How to check if a table exists in a given schema
Temporary tables are visible only in the current session. Concurrent processes do not see each other's temporary tables even when they share the same names. Per the documentation:
PostgreSQL requires each session to issue its own CREATE TEMPORARY TABLE command for each temporary table to be used. This allows different sessions to use the same temporary table name for different purposes (...)

Is it possible to create a char column which is always lowercase?

I want to create a table like:
create table project_types (
id char(20) not null unique default 'xxx'
};
To use it from other tables as:
create table other_table (
...
fk_ptype char(20),
fk_ptype_on_other_table" foreign key (fk_ptype) references project_type(id)
);
The catch is I'd want all values inserted into project_types to become automatically lowercase: I don't want to be making the conversion on each possible query, I want a table that no matter what I throw at it, it returns back lowercase tokens.
I'm thinking about making a trigger on insert an on update, but I'm wondering if there's a better way to impose such a restriction. Also, this solution means I'll have to make the conversion on deletions.
For the ones that may suggest that I do this with enums: the types are dynamic, so I prefer this approach.
UPDATE 2017.04.17: The idea of this question is not to put controls/transformations everywhere in the stack: if database can handle whatever you throw at it, then you don't have to 1. check/transform in the front-end, 2. check/transform in the back-end code, and finally 3. check/transform in the database. You just avoid doing 1 and 2 because you know database will handle whatever you throw at it and that you'll have correct data when you select from it.
I'm tempted to choose #herbert-pimentel answer, but it seems the same approach cannot bo used for delete (I tried setting and on-delete trigger using the same function but it didn't work).

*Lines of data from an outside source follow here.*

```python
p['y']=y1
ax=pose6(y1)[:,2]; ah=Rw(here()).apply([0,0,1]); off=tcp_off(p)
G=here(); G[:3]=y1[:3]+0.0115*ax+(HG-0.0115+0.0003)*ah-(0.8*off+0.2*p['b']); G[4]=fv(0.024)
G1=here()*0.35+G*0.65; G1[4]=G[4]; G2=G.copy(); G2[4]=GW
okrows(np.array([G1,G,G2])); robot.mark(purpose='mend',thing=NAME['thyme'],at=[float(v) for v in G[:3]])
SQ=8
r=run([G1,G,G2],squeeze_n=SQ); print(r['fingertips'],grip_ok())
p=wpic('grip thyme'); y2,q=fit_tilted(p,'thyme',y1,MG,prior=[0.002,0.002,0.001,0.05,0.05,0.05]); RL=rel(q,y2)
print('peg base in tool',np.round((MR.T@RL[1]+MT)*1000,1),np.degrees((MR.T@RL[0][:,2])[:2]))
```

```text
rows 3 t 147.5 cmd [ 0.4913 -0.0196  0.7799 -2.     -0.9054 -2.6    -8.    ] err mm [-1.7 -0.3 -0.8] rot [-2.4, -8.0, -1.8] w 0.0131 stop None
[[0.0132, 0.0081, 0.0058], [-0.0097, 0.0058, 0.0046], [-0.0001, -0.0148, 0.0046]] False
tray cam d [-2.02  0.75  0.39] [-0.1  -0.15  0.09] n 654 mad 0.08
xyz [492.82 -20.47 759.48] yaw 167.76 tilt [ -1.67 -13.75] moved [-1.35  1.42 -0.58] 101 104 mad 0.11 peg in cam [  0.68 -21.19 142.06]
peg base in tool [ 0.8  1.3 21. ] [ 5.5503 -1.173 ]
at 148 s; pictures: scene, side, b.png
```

how about a trigger with before insert or update to ensure/transform your data lower case;
CREATE OR REPLACE FUNCTION public.fun_trg_lowercase()
RETURNS trigger AS
$BODY$
begin
NEW.my_char_field = lowercase(NEW.my_char_field);
RETURN NEW;
end;
$BODY$
LANGUAGE plpgsql VOLATILE;
CREATE TRIGGER biu_lowercase_field
BEFORE INSERT OR UPDATE
ON mytable
FOR EACH ROW
EXECUTE PROCEDURE fun_trg_lowercase();
Check constraint:
create table project_types (
id char(20) not null unique default 'xxx'
check (id = lower(id))
);
You can use a special type of data for this purpose, called CITEXT (=case insensitive text). It is an additionally supplied module standard within PostgreSQL.

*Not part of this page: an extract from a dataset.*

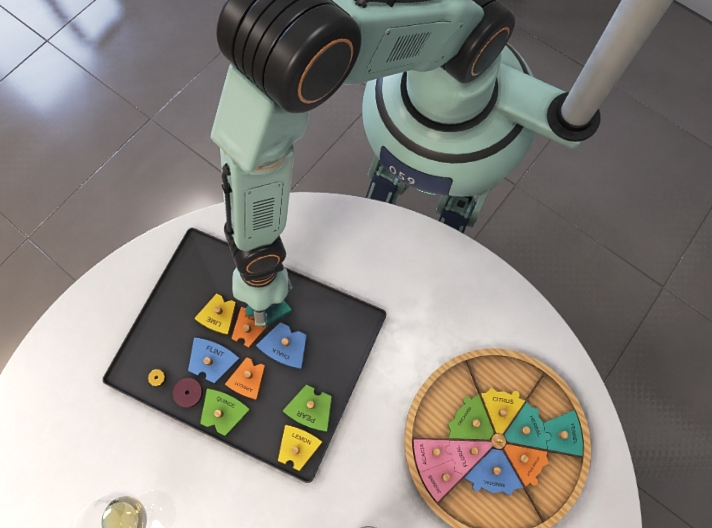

Citing the PostgreSQL documentation on CITEXT:
F.8.1. Rationale
The standard approach to doing case-insensitive matches in PostgreSQL has been to use the lower function when comparing values, for example
SELECT * FROM tab WHERE lower(col) = LOWER(?);
This works reasonably well, but has a number of drawbacks:
It makes your SQL statements verbose, and you always have to remember to use lower on both the column and the query value.
It won't use an index, unless you create a functional index using lower.

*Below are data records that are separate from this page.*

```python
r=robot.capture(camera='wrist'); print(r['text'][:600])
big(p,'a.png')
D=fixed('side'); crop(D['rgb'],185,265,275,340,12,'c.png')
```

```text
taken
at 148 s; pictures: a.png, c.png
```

If you declare a column as UNIQUE or PRIMARY KEY, the implicitly generated index is case-sensitive. So it's useless for case-insensitive searches, and it won't enforce uniqueness case-insensitively.
The citext data type allows you to eliminate calls to lower in SQL queries, and allows a primary key to be case-insensitive. citext is locale-aware, just like text, which means that the matching of upper case and lower case characters is dependent on the rules of the database's LC_CTYPE setting. Again, this behavior is identical to the use of lower in queries. But because it's done transparently by the data type, you don't have to remember to do anything special in your queries.
So, in your specific case, you just would need to do:
One time:
CREATE EXTENSION citext ;
CREATE TABLE project_types
(
id citext PRIMARY KEY default 'xxx'
);
CREATE TABLE other_table
(
/* ... */
fk_ptype citext,
fk_ptype_on_other_table foreign key (fk_ptype) references project_type(id)
);
... and then, do nothing to your queries. Don't have any extra constraints and don't have any (apparently feared) trigger.